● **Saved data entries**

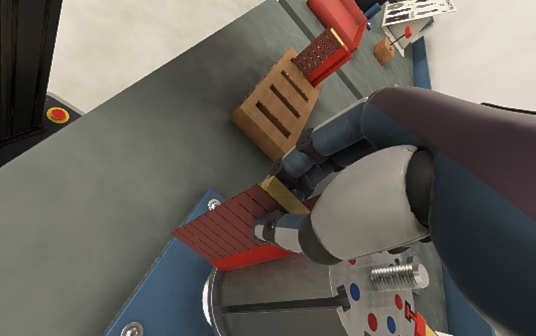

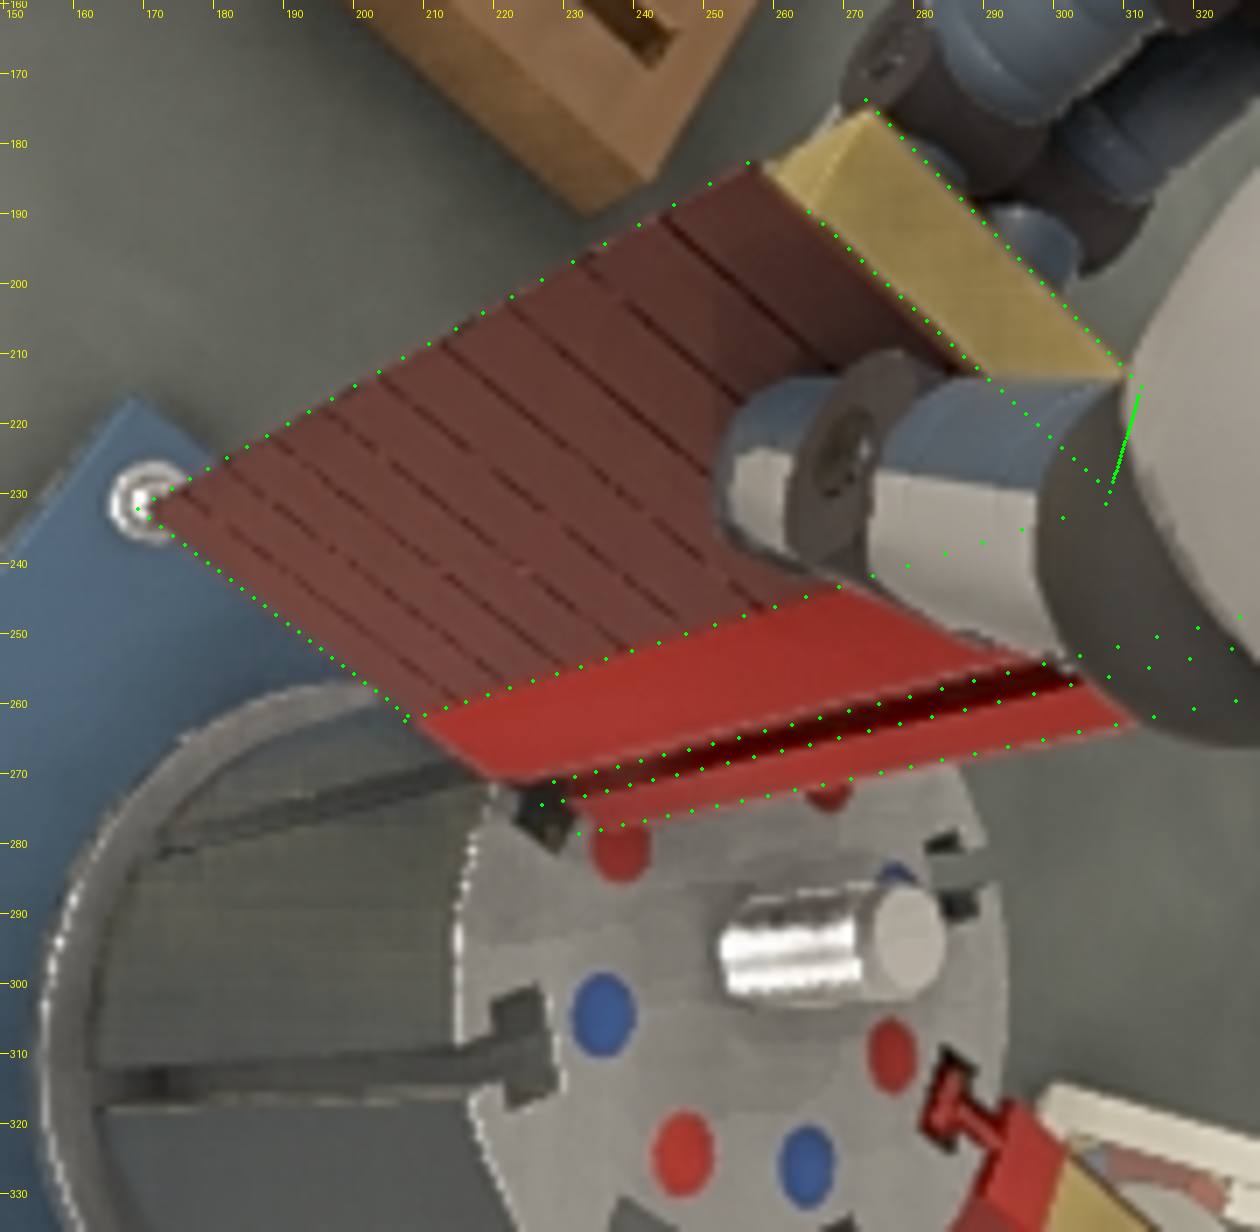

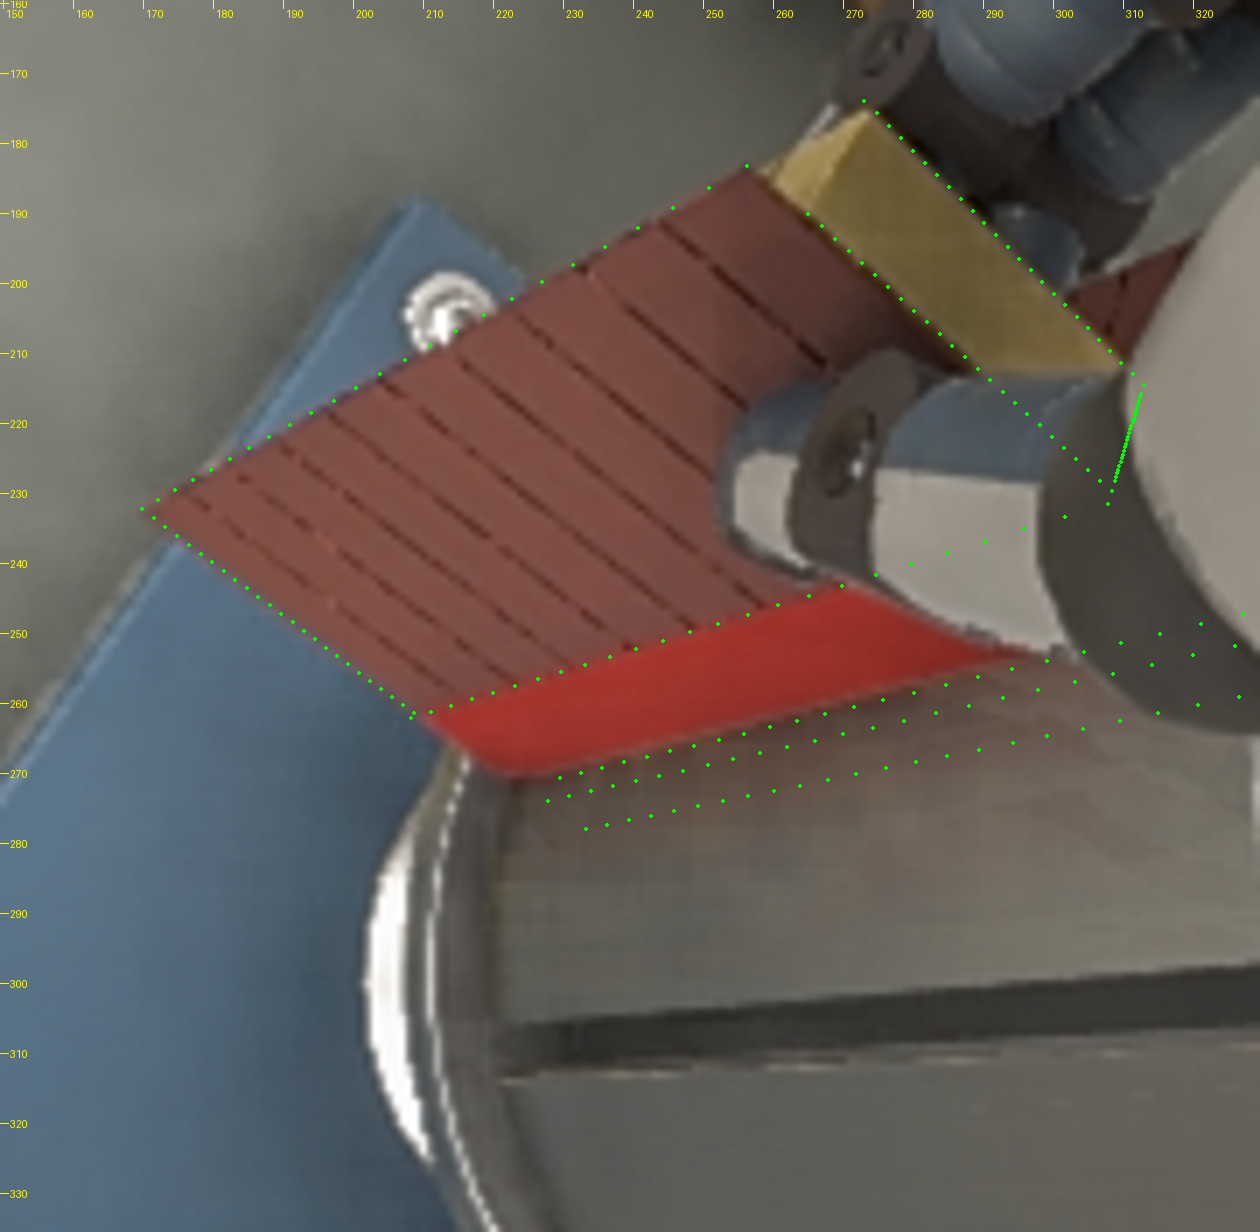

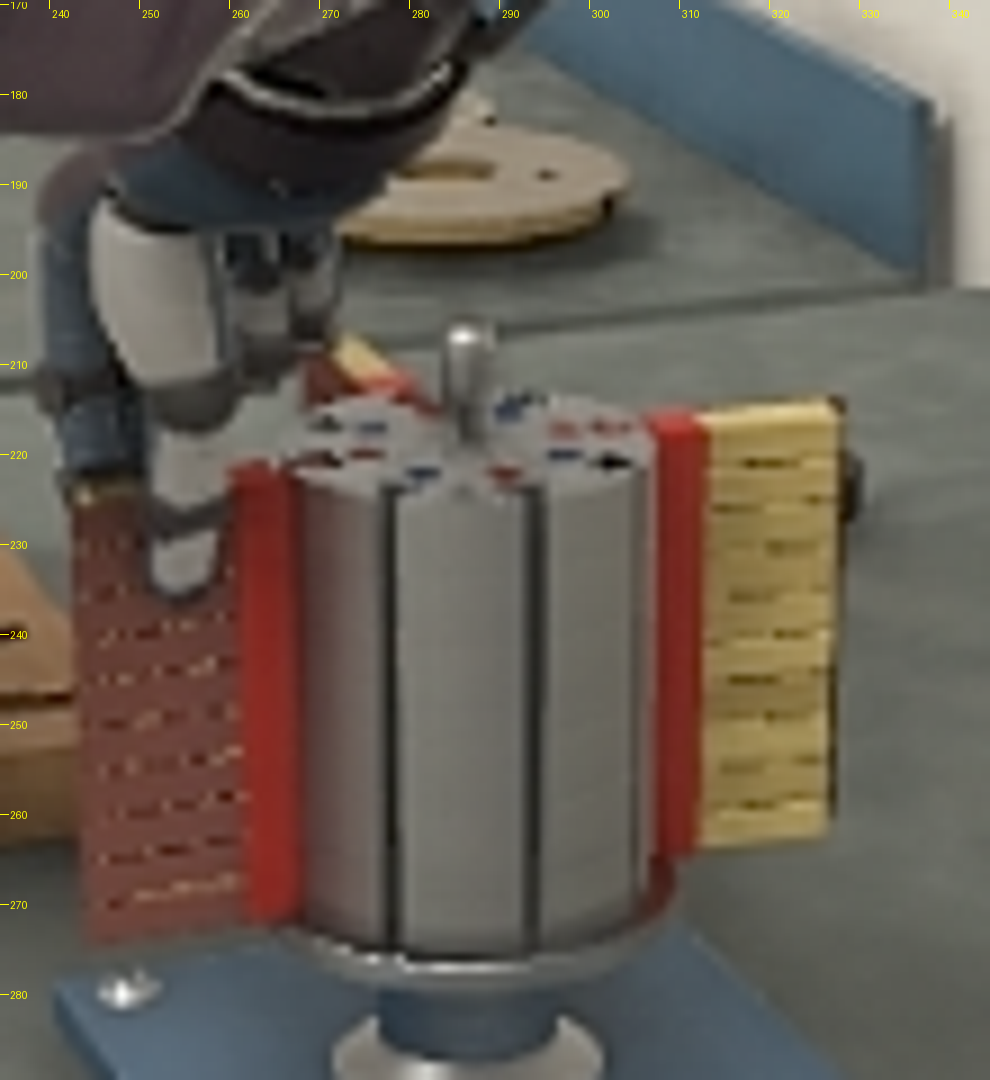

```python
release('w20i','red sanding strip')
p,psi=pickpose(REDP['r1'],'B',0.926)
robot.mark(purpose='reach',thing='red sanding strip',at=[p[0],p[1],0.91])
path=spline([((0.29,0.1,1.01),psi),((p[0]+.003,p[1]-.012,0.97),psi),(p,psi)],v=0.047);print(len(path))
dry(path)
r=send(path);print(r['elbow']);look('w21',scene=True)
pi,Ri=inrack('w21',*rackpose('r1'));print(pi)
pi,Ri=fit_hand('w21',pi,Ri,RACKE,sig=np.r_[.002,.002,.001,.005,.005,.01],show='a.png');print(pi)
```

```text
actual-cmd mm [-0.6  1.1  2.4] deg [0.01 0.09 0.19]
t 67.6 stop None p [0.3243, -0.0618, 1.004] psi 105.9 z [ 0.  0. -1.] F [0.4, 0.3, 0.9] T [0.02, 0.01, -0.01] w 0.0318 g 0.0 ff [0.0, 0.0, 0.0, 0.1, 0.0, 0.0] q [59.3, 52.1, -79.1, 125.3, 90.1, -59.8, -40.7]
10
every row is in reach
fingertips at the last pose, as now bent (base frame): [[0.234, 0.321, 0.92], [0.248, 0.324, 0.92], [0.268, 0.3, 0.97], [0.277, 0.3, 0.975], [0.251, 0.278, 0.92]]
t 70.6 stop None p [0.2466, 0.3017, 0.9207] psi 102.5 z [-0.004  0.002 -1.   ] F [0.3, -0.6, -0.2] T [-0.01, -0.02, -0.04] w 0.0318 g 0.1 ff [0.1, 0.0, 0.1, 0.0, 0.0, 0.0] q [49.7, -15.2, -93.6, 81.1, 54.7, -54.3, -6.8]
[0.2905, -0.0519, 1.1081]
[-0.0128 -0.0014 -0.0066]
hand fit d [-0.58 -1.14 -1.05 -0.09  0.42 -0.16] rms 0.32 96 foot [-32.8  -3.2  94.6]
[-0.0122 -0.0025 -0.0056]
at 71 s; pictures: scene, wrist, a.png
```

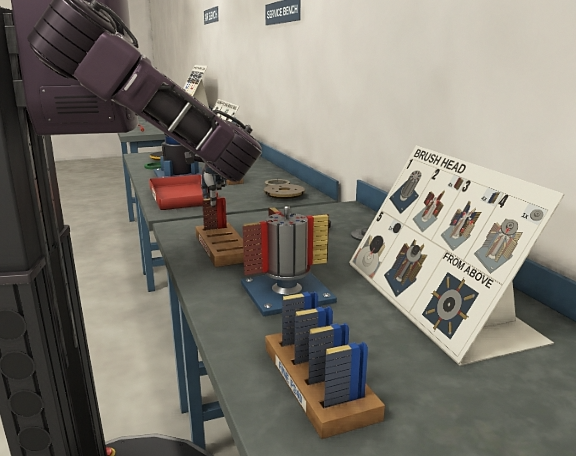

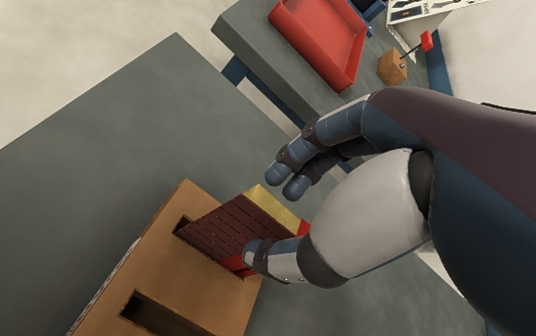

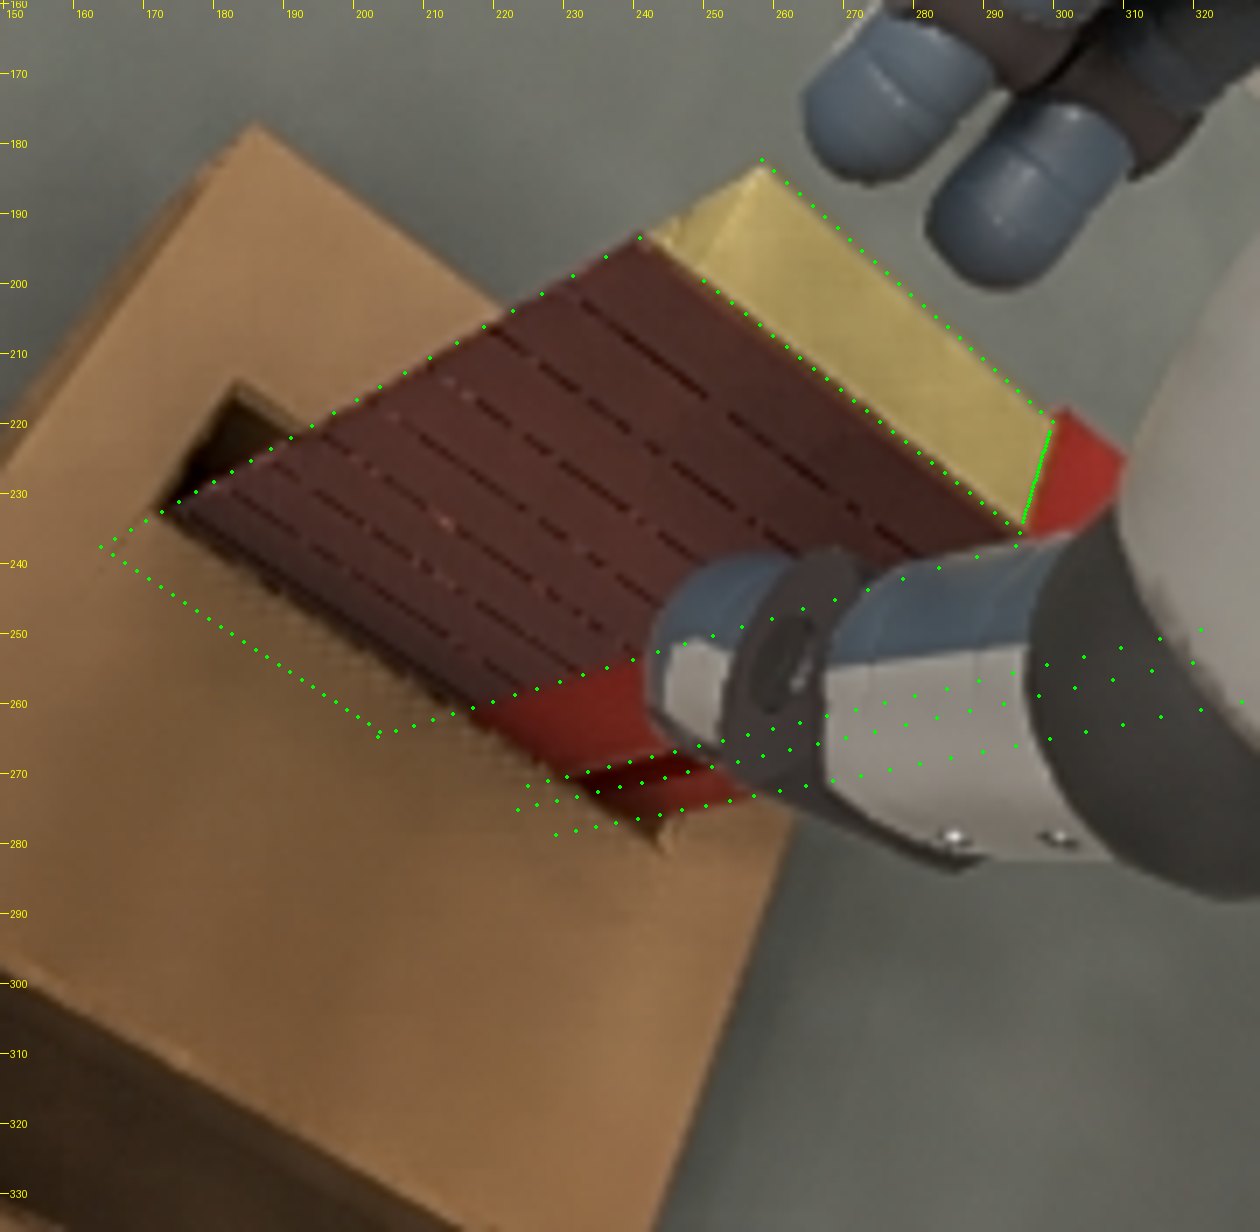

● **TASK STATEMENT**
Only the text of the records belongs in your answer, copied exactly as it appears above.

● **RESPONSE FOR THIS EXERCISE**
```python
release('w20i','red sanding strip')
p,psi=pickpose(REDP['r1'],'B',0.926)
robot.mark(purpose='reach',thing='red sanding strip',at=[p[0],p[1],0.91])
path=spline([((0.29,0.1,1.01),psi),((p[0]+.003,p[1]-.012,0.97),psi),(p,psi)],v=0.047);print(len(path))
dry(path)
r=send(path);print(r['elbow']);look('w21',scene=True)
pi,Ri=inrack('w21',*rackpose('r1'));print(pi)
pi,Ri=fit_hand('w21',pi,Ri,RACKE,sig=np.r_[.002,.002,.001,.005,.005,.01],show='a.png');print(pi)
```

```text
actual-cmd mm [-0.6  1.1  2.4] deg [0.01 0.09 0.19]
t 67.6 stop None p [0.3243, -0.0618, 1.004] psi 105.9 z [ 0.  0. -1.] F [0.4, 0.3, 0.9] T [0.02, 0.01, -0.01] w 0.0318 g 0.0 ff [0.0, 0.0, 0.0, 0.1, 0.0, 0.0] q [59.3, 52.1, -79.1, 125.3, 90.1, -59.8, -40.7]
10
every row is in reach
fingertips at the last pose, as now bent (base frame): [[0.234, 0.321, 0.92], [0.248, 0.324, 0.92], [0.268, 0.3, 0.97], [0.277, 0.3, 0.975], [0.251, 0.278, 0.92]]
t 70.6 stop None p [0.2466, 0.3017, 0.9207] psi 102.5 z [-0.004  0.002 -1.   ] F [0.3, -0.6, -0.2] T [-0.01, -0.02, -0.04] w 0.0318 g 0.1 ff [0.1, 0.0, 0.1, 0.0, 0.0, 0.0] q [49.7, -15.2, -93.6, 81.1, 54.7, -54.3, -6.8]
[0.2905, -0.0519, 1.1081]
[-0.0128 -0.0014 -0.0066]
hand fit d [-0.58 -1.14 -1.05 -0.09  0.42 -0.16] rms 0.32 96 foot [-32.8  -3.2  94.6]
[-0.0122 -0.0025 -0.0056]
at 71 s; pictures: scene, wrist, a.png
```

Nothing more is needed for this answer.